就诗词与绘画的表现手法来说,诗词用的是语言,而绘画使用的却是点、线、面及色彩;诗是通过视觉和听觉来感受,而绘画则完全是靠视觉来感受。当代文艺评论家朱光潜先生曾在他的《诗论》中说,媒介的困难是可以征服的。“诗是无形画,画是有形诗”,都是对中国传统绘画诗境界的“异迹而同趣”的充分肯定,对中国绘画创作者来说往往从诗的意境,景象中借鉴,从而提升绘画的意境。中国诗与画的审美特征是一致的,审美标准是相通的,正如苏轼所言:“善画者画意不画形,善诗者道意不道名。”诗中蕴涵绘画,画中充满诗意,二者异曲同工。在中国传统艺术中,诗与画的结合是中国传统绘画的典型性特色,其独特的艺术特征就在于它不仅满足了感官的审美要求,更多的是精神上的价值需求。绘画与诗词结合形式是多样的,表面的形式是依诗作画、依画作诗,两者结合的核心就在于意境、情趣上的统一。意境的表现主要来源于主观性创造,创造者与欣赏者可能会产生理解的偏差,正像欧阳修所言:“画者得之,览者未必识也”。因此,只有超越物象本身的束縛和认识上的局限,才能冲破羁绊进入物象之外的艺术想象的自由空间,然后再理性地回归,从而达到诗词语绘画的完美结合,显现出脱俗的境界。明代徐渭的绘画作品《墨葡萄图轴》所表现的诗境,正如画上题诗:“半生落魄己成翁,独立书斋味晚风。笔底明珠无处卖,闲抛闲掷野藤中。”从作者的题诗和画中描绘的形象中,完全可以体会到画家悲凉、无奈的心绪。
“诗境”与文人写意画
诗境蕴涵于绘画之中,是中国传统写意画的追求目标。文人写意画盛行于宋代,也是绘画中蕴涵诗意的标志和开端,文人正是依附诗歌来作画,使绘画达到诗的境界。清泊
淡雅、虚态幽寂的意境是中国传统古典文人追求的目标,用这种意境来表现文人的修养和气节追求。文人在绘画创作过程中,将文学的高雅情趣渗透到视觉艺术中,成为中国传统绘画有着崇高追求的范例,形成了典型特征。中国传统文人画家追求的淡泊宁静、萧条的意境为中国山水画之最高境界,清代邵梅臣在《畫耕偶录》中曾说:“萧条淡漠,是画家极不易到工夫,极不易得境界。萧条则会笔墨之趣,淡漠则得笔墨之神。”我们从倪云林的绘画作品《渔庄秋霁图》能看到:荒漠萧条,肃杀凄凉,荒无人迹,寂静之极,以简练的笔墨,在虚与实之间,除去尘俗,独辟蹊径,写苍茫之思,发悠远之虑。在倪云林的山水画里,虽笔墨极简,却能令人产生无限的思绪,所谓的“简易高人意”,是中国文人写意画追求的真趣。

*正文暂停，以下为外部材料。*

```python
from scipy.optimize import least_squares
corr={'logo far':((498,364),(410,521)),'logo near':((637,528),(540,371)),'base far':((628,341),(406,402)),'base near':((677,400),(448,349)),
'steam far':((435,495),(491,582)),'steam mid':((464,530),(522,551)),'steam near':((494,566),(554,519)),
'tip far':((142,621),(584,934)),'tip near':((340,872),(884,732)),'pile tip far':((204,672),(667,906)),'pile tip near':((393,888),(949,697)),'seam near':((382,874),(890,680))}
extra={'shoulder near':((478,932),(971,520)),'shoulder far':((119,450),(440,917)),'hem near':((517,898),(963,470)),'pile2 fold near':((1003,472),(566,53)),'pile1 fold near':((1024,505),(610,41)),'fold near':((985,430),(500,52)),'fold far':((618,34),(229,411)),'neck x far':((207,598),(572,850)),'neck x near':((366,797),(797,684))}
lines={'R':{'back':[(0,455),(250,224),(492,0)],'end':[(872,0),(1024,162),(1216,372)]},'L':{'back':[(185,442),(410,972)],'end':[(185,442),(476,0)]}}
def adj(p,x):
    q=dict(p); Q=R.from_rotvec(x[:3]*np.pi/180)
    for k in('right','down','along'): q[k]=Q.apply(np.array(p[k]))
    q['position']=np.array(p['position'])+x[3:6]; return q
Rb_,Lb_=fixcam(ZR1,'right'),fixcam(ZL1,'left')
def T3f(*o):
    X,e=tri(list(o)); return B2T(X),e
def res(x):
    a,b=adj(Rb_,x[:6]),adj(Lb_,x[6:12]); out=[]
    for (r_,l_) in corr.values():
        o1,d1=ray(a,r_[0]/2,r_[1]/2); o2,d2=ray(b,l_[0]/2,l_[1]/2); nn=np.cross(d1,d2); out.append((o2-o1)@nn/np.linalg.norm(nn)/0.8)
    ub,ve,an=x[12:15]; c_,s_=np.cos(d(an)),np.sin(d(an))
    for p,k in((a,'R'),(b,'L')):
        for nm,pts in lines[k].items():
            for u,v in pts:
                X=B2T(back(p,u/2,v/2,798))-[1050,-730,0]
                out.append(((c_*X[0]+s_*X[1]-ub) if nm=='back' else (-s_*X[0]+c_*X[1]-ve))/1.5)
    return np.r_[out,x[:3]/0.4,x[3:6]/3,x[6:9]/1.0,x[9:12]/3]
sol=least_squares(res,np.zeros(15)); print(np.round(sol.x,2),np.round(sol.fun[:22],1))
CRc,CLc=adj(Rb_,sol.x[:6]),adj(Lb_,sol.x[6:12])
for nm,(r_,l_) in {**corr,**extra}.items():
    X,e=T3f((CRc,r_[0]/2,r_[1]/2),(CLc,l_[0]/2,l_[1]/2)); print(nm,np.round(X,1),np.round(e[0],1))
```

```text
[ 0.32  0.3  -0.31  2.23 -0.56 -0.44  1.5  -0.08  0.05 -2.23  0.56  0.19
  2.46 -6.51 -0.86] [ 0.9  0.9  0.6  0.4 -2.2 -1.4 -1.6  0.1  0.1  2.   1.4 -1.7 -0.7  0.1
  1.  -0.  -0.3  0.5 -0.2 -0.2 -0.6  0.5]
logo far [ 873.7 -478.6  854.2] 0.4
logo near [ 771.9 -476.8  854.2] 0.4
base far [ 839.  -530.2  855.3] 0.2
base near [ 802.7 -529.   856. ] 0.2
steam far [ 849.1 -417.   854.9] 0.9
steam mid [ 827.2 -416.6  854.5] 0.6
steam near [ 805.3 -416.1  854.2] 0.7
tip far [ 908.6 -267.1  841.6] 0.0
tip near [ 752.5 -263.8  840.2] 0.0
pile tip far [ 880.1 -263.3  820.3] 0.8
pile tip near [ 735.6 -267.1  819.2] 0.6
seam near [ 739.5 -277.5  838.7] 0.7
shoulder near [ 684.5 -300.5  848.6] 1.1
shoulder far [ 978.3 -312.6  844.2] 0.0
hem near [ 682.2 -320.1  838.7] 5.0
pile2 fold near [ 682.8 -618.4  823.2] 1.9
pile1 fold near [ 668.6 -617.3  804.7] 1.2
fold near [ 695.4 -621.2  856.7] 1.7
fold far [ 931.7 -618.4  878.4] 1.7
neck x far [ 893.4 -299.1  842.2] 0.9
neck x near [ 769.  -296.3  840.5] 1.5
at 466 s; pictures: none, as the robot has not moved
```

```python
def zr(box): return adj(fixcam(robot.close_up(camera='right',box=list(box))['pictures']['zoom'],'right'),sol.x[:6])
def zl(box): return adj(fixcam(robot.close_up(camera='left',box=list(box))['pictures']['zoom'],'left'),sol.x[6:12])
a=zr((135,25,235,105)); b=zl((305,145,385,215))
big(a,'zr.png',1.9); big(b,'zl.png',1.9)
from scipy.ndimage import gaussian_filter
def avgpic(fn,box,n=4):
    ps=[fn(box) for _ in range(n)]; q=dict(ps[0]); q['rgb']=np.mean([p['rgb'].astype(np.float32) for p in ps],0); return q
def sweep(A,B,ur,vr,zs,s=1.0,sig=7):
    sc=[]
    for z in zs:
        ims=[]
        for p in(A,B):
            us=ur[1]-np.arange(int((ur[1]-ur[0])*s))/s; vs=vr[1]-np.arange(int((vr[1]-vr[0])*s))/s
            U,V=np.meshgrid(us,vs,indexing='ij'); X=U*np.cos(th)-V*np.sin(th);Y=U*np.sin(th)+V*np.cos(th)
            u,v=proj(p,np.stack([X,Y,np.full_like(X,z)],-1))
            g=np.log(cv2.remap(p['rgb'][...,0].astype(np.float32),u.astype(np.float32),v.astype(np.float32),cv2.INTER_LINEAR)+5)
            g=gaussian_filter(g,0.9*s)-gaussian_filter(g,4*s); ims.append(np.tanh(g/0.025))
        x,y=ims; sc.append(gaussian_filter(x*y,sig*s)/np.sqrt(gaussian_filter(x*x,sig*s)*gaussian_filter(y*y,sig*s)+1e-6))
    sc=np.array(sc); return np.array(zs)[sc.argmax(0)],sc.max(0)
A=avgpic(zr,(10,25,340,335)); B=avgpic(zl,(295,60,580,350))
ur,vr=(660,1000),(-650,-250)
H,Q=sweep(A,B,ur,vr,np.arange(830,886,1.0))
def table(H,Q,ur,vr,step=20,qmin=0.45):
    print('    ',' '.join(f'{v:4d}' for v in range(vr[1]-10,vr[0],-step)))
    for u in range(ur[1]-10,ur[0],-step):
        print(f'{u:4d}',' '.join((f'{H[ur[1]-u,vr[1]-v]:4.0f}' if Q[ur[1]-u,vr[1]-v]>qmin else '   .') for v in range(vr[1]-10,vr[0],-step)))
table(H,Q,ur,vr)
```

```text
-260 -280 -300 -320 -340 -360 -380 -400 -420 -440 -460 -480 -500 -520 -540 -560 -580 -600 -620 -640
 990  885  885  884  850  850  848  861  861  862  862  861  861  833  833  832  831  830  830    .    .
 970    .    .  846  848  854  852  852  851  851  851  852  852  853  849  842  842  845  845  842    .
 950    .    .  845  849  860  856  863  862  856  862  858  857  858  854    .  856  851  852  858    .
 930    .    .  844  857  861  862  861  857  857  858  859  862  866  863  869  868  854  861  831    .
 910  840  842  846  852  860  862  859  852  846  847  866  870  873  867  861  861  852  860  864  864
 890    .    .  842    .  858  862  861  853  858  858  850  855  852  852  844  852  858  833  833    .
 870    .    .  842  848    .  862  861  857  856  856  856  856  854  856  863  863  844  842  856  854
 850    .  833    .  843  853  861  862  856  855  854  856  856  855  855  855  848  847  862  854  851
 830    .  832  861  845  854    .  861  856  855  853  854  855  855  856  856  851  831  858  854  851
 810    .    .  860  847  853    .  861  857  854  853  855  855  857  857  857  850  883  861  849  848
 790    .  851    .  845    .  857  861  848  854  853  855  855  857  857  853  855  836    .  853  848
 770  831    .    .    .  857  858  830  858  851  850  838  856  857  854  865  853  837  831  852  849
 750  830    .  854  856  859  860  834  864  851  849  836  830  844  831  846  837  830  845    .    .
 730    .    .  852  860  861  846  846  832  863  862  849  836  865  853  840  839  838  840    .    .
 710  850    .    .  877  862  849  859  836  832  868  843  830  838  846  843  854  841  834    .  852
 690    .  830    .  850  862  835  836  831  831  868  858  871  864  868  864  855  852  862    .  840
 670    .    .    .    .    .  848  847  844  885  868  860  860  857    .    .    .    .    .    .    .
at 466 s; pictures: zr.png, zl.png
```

文人写意画可以说是文人学者型的绘画,它与专业的画家和民间艺人不甚相同,其绘画中透出的书卷气和文人士气是显而易见的。它更加注重绘画中所体现的内在意义,追求画面“意在画外”的独有意境。这种“意境”不是客观世界所反映的单纯之境,而包含了多种主观因素。而这种境界却因创作者和欣赏者的审美与感受着差异而各显不同,因此“意境”就会蕴涵无限之境界。“意在言外”、“言不尽意”、“意在笔尖”等创作原则也是中国绘画的创作原则,作品会给欣赏者留下含蓄、丰富的想象空间。

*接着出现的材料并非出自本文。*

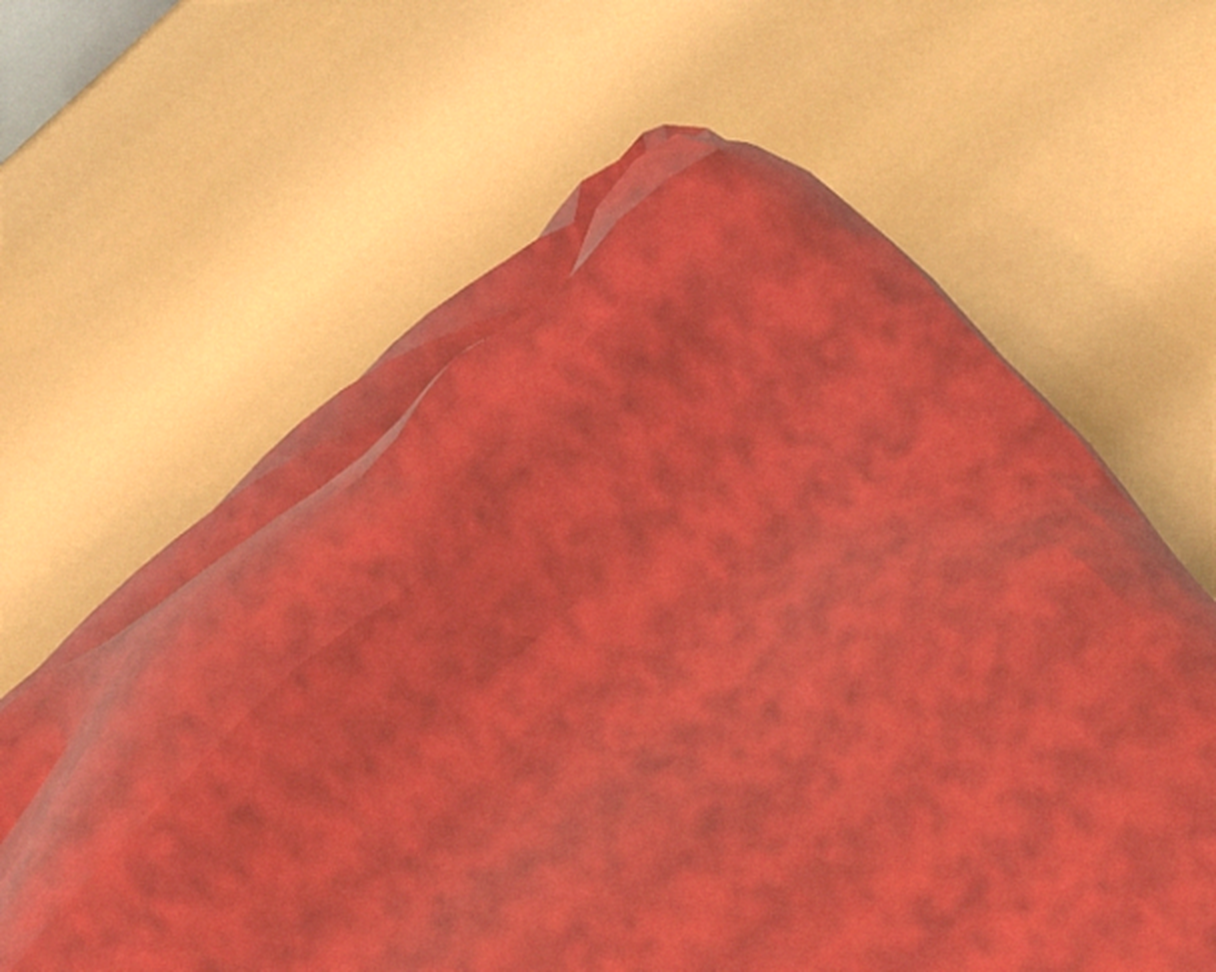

唐代著名诗人王维的绘画作品是文人绘画的代表,王维“诗中有画、画中有诗”已成为品评文人书画的重要审美理念和艺术追求。王维的诗中有着优美的意境,他的绘画同样也有着独特的诗境。王维曾说绘画:“乃无声的箴颂(文字),亦何贱于丹青。”宋代的苏轼,不仅在诗、词、散文、文艺理论等多方面有大的成就,其书画也取得了杰出的成就。其绘画作品《古木怪石图》集中凸显了厌世疾俗的孤傲与寂寞的心灵。清代的八大山人,就是一位寄诗情于绘画之中的大师,绘画中表现出的千锤百炼的笔墨,寥寥数笔所表现的鱼鸟和枯枝败叶,无不寄托着对国破家亡的深刻哀痛。他一生广交义士,诗酒为酬。如其作品《孔雀图》打破传统美化孔雀的形象,所描绘的孔雀形象丑陋,瑟索于顽石之上;石之下端,圆滑不稳,似顷刻即倒。以其隐射满清微微欲堕。画中题诗:“如何了得沦三耳,恰是逢春坐二更。”讽刺挖苦之意溢于言表,跃然纸上。中国文人绘画在中国古典绘画的历史长河中一直起主流作用,成就辉煌。从古至今有许多文人大师创作了珍贵的艺术作品,“意境”成为他们绘画作品的灵魂。
从画中的诗境到诗画中的主观心境
画中蕴涵诗意是诗与画交融的一种基本形态,是中国传统绘画创作的重要形式,它不但表现出绘画的意境,而且提高了绘画创作的艺术表现力。绘画作品中诗境的表现与创作者是否具有深厚的文学和艺术修养密切相关。古人曾云:读万卷书、行万里路,以此作为增长学识的重要途径和手段。诗意是否能够表现,要求作者既要有一定的文学和理论修养,又要有生活阅历积累和对生活的感悟。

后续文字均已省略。